PNC TN9410 94-182, 29 Pages, 1994/06
A three-dimensional temperature fluctuation analysis was carried out using a general-purpose multi-dimensional thermohydraulics direct numerical simulation code DINUS-3 for parallel impinging jet experiments in sodium and water simulating thermal striping phenomena. The code utilized a third-order upwind scheme and an adaptive control system based on the Fuzzy theory to control time step sizes. The calculated results in both the cases showed evident differences mainly attributed to fluid properties such as heat conductivity, molecular viscosity, etc.. From the analysis, the following conclusions were obtained. (1)The amount of the temperature fluctuation damping by fluid mixing in sodium flow shows approximately two times larger than in water flow.

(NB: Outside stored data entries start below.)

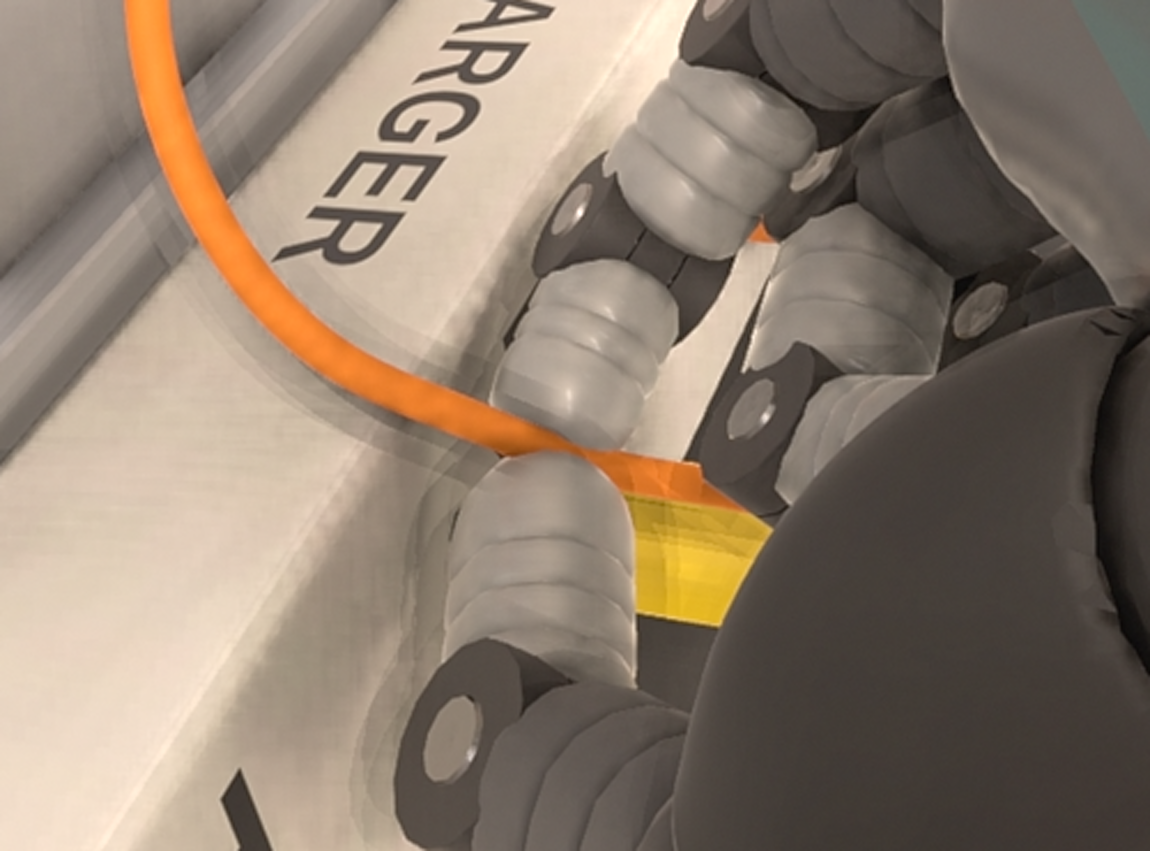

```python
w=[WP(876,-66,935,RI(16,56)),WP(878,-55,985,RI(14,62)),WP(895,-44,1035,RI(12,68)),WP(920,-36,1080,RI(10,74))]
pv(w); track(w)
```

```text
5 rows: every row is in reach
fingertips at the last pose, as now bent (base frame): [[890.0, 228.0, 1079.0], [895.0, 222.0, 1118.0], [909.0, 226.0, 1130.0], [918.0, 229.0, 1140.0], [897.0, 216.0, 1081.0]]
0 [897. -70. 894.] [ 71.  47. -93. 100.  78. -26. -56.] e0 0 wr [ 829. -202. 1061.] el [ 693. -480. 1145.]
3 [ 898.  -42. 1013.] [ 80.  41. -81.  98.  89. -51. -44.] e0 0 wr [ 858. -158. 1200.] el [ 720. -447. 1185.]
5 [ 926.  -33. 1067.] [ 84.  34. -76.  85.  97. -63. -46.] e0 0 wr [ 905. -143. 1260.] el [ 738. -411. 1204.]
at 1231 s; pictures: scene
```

While the damping amounts due to the laminar sub-layer in sodium flow is approximately 1/3 of that in water flow, (2)The variance of the probabilily density function for the calculated sodium temperature fluctuations is two times of the calculated water temperature fluctuations, and (3)The histogram of the normalized amplitude for calculated water temperature fluctuations can be fitted by a Layleigh distribution. By contrast, in the sodium case, the profile is very much like a exponential distribution. The results obtained in this work are very encouraging; the DINUS-3 code is one of the efficient measures to evaluate thermal striping phenomena in sodium, a low Prandtl number fluid, when one wishes to perform thermal striping evaluation in Liquid Metal Fast Breeder Reactors.